Used Car Equity Loans After Purchase
In some cases vehicles are purchased with cash, or are paid off while they still have a significant amount of equity. You can also get an auto equity loan on a used vehicle that has enough equity to lend against. The terms will be different than if you were purchasing the vehicle, but the idea is the same. It is a loan secured by the equity in the vehicle.
What is the Difference Between a Title Loan and an Auto Equity Loan?
A car title loan is a specific type of loan that each state regulates at the state level. Historically, many title loans had very short terms (30 days) with very high rates. They were similar to Payday loans in this way.
Over time some states have extended the length of time borrowers have to repay title loans and put caps on the interest rate lenders were permitted to charge. This made title loans more affordable in certain states.
Additionally in some states they can last over a year. The fact is a title loan is simply a form of auto equity loan. A form with specific terms and conditions required by the state.
Types of Title Loans
There are two main types of title loans. Both are secured by the vehicle. The first type has one single payment. The second type has monthly installments.

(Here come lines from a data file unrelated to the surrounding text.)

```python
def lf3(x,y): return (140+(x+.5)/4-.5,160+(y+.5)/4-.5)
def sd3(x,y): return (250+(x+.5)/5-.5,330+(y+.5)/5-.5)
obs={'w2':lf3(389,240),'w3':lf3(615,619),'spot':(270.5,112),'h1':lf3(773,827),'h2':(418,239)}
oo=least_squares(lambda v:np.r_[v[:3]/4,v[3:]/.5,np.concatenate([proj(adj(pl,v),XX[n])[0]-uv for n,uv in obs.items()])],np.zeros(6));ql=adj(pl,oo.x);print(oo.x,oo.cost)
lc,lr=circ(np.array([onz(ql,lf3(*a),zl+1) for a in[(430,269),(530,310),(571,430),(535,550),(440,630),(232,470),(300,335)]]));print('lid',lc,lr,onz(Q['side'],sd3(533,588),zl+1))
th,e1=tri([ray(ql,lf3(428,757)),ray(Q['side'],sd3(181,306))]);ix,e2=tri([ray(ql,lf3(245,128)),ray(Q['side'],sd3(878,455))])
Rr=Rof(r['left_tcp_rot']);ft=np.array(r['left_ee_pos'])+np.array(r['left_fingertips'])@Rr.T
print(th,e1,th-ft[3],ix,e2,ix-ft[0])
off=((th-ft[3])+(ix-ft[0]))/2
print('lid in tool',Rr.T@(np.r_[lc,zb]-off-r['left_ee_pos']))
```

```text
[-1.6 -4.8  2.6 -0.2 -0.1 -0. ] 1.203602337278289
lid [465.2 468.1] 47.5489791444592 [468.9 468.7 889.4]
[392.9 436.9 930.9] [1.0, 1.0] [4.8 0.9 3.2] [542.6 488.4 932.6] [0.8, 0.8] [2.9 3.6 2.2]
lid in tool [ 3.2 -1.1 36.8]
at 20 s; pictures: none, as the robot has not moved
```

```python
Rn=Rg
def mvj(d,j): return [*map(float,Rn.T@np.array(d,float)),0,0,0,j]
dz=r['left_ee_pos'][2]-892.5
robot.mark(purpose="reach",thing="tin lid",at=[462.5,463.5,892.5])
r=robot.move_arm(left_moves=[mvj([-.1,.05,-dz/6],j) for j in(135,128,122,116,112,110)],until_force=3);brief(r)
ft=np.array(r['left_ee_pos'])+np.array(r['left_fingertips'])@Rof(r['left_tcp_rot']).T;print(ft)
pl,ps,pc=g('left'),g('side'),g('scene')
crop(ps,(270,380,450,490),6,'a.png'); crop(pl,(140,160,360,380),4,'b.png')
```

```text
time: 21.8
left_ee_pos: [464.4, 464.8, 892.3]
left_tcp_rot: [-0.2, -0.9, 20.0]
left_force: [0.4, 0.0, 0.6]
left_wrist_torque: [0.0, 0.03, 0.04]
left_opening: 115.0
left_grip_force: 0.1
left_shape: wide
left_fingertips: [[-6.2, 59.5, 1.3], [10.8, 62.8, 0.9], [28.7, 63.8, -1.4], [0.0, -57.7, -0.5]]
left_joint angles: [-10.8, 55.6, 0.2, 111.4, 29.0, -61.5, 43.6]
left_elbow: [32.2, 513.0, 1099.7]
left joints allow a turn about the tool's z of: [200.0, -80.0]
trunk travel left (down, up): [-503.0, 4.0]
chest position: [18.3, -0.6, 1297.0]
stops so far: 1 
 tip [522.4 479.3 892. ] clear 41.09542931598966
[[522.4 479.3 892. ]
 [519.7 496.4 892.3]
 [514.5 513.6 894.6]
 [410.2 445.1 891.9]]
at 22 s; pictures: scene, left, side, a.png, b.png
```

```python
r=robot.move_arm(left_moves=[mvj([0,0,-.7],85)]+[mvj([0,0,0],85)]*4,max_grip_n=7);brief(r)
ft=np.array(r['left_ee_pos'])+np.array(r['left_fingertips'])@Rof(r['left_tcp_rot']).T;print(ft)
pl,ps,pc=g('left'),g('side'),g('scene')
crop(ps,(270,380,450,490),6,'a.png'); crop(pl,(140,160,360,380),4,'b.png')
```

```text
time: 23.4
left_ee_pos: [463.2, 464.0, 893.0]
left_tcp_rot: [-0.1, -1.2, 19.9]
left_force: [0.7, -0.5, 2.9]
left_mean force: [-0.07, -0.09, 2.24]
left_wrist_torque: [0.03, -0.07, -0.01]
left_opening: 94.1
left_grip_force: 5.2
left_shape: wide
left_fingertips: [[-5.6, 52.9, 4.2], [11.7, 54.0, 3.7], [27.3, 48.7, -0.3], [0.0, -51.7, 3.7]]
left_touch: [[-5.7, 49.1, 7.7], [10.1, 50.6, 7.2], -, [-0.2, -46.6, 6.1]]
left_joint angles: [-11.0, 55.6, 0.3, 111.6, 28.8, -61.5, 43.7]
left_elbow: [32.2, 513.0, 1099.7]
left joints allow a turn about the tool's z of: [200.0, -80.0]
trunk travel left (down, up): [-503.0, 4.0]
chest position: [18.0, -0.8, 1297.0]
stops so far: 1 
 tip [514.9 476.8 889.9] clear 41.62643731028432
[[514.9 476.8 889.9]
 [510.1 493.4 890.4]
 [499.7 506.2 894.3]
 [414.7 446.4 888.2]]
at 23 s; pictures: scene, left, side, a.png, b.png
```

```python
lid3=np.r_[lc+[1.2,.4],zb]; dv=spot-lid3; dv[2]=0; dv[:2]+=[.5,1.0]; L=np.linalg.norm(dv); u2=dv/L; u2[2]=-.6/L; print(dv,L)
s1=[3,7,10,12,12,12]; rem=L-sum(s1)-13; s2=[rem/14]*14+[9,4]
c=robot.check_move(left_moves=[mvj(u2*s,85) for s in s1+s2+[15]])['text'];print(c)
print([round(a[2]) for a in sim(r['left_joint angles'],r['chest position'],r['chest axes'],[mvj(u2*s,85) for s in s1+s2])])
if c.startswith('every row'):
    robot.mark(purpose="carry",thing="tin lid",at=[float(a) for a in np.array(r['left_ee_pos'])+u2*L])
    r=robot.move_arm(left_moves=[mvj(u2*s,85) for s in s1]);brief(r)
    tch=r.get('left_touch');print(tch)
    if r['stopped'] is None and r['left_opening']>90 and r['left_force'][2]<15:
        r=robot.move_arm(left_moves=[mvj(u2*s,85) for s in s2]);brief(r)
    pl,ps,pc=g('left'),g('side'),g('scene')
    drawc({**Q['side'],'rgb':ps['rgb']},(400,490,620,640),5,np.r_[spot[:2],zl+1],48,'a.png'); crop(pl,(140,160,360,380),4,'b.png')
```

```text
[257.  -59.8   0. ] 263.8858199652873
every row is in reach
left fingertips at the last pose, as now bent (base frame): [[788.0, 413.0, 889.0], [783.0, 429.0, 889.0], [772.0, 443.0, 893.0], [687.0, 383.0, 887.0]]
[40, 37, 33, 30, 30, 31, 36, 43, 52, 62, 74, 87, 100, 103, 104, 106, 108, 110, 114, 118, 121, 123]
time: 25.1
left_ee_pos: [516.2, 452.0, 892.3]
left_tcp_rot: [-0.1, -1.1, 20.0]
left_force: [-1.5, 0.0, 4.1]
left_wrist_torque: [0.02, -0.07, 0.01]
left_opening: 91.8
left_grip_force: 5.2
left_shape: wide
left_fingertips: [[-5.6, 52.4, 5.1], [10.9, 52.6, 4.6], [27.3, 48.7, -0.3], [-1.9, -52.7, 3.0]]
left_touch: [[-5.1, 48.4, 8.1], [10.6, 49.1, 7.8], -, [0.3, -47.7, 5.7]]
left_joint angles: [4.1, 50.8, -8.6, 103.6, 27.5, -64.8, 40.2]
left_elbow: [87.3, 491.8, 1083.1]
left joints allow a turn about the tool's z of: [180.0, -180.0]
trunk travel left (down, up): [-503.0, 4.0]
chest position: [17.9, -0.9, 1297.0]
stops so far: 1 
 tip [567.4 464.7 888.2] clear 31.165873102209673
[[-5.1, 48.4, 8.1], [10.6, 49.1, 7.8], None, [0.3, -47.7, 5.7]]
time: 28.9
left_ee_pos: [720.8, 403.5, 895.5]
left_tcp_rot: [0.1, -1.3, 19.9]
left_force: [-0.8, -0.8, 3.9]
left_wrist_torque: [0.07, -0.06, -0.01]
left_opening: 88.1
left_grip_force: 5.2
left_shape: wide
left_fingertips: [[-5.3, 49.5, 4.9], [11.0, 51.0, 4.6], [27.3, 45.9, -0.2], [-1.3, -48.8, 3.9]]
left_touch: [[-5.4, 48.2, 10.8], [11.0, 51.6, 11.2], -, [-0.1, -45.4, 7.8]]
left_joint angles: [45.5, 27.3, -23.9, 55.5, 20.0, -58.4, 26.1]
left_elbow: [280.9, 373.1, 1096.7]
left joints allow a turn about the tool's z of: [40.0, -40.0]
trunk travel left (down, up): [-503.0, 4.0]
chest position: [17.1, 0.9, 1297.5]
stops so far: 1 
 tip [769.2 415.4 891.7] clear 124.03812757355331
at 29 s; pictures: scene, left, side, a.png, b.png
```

Single Payment Title Loans
Single payment title loans are usually due in full within 30 days from the loan initiation. This means the entire loan amount, plus interest and fees, is due fairly quickly from the loan date. These loans can be difficult to repay, especially if the amount borrowed is significant. Always make sure you can afford to repay the loan in full by the due date.
In many cases you can roll over a single payment title loan. This is not recommended as costs can get excessive in a short period of time. Learn why title loan roll overs are not a great idea.
Monthly Installment Title Loans
The second type of title loan is one with monthly installments. These loans are usually amortized over a period of months. You can use the title loan calculator to get an idea of what these payments look like.
The borrower makes monthly payments for the loan term until they pay off the loan. In this way they are similar to other car loans. You can also make early and extra payments to help pay the loan off faster. To get an idea of what monthly installment title loans cost you can use the car title loan estimate calculator to get an estimate.
An auto equity loan is really just a term for a loan secured by the equity in the vehicle used for the loan. This can include:
- Used Car Loans
- New Car Loans
- Car Title Loans
The loan is a secured loan and lender places a lien on the vehicle until the loan is completely paid off. This means the lender can repossess the vehicle should the borrower default on the loan. As with any loan, never borrow more than you can afford to repay.